You may be right, and I actually agree with you: I think that in this case the most likely outcome is that Fable becomes available again at some point, albeit possibly only to a restricted set of users within the US.
But I think my larger points stands: even if we do see Fable access again, this is the beginning of government restriction of LLMs and we are going to see more and more of it. In fact, I would be very surprised if we ever see an open weight model with Mythos capabilities. Chinese labs have been consistently releasing open models 6-12 months behind the frontier. In 6 months we may see them go dark.
Similarly, in the US I think we can expect more and more government restrictions on the strongest LLMs, in ways that may go beyond flimsy checks like uploading a valid US passport. It may not happen this year but I think it will happen eventually.

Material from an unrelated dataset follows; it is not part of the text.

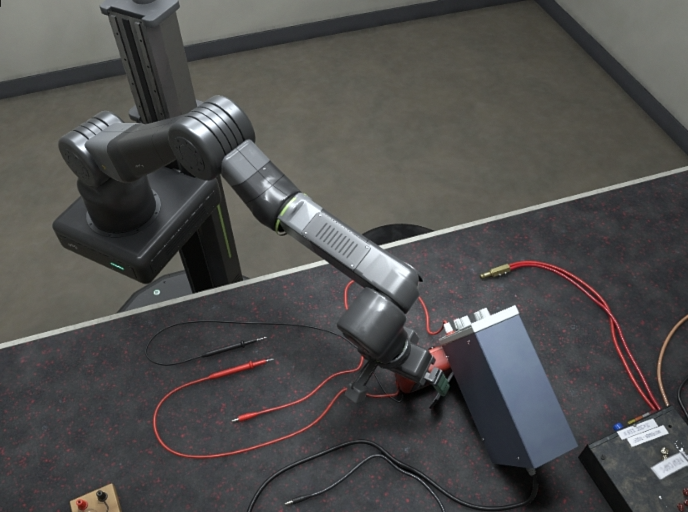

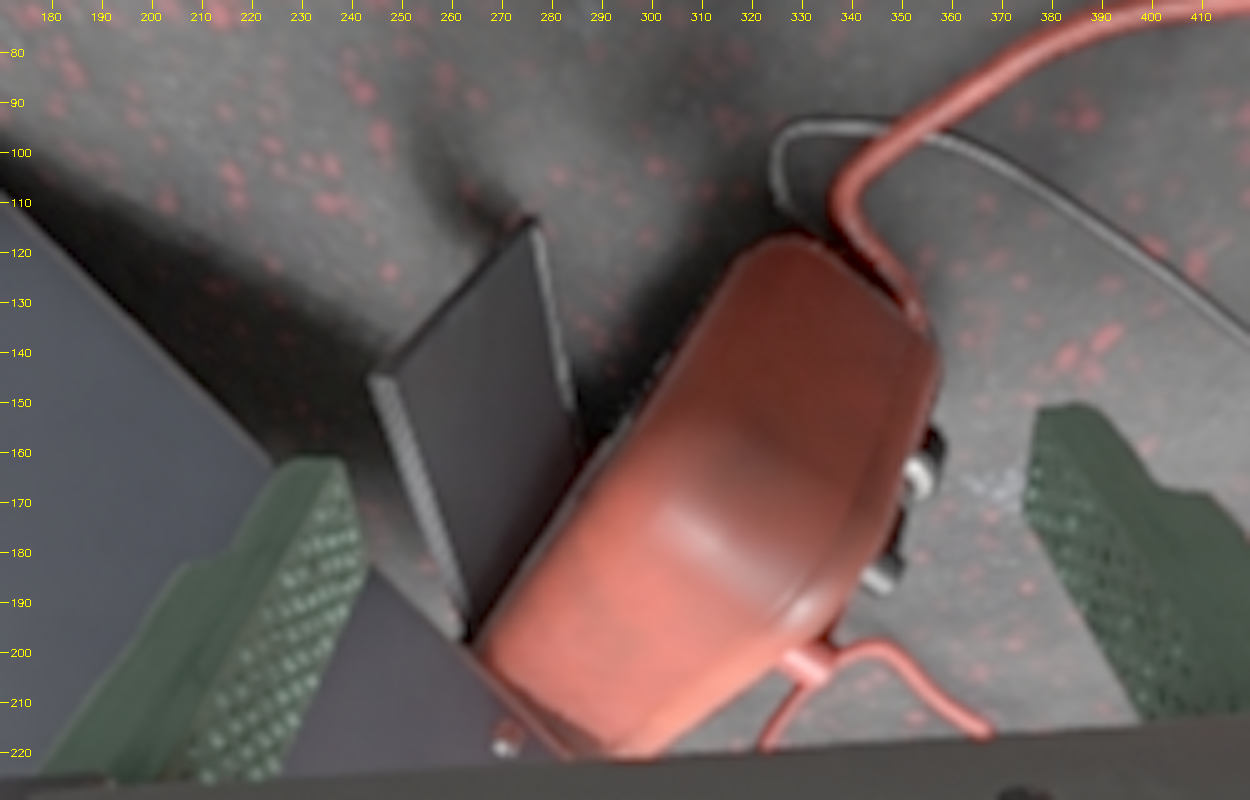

It still surprises me sometimes that LLMs are just available for _anyone_ to use. Isn't it odd that it turned out this way? When I grew up reading sci-fi I thought AI, if I ever saw it in my lifetime, would be something locked up behind the walls of big corporations and governments. But instead we have all been able to use it for an infinity of banal purposes for $100 a month. This is a strange situation but we have got used to it. But it may not continue that way.
The Chinese labs would only go dark if they believe they’ve surpassed the American labs, otherwise what benefit is there to them to refrain from sharing the models? Better to have all of their allies able to use the same models by making them public
" if I ever saw it in my lifetime, would be something locked up behind the walls of big corporations and governments."
Who knows, maybe the good stuff is locked up. If one of these corporations had something very special they may very well find it more profitable to enjoy the competitive advantage of using it for themselves than marketing it.
> It still surprises me sometimes that LLMs are just available for _anyone_ to use. Isn't it odd that it turned out this way?
I assume it's some of their best training data.
To me, it is obvious that what we are going to have is KYC/AML style compliance from US banking.
We already have the rails for automated customer identification from US banking.
I think there is a larger "AGI" category error with all this too that is akin to the old futurist idea of driving nuclear powered cars in the "future". The Ford Nucleon.
Nuclear power comes to us in a mix of electricity from the utility company but is far too dangerous for an individual to posses nuclear material for personal nuclear reactors.
An electric car does run on nuclear energy in some sense but not the way the Ford Nucleon was envisioned.
The error of the AI bubble is that we are pricing these companies with SaaS multiples when they are eventually going to be public utilities. There is really no other way to handle the dual use nature of anything close to "AGI".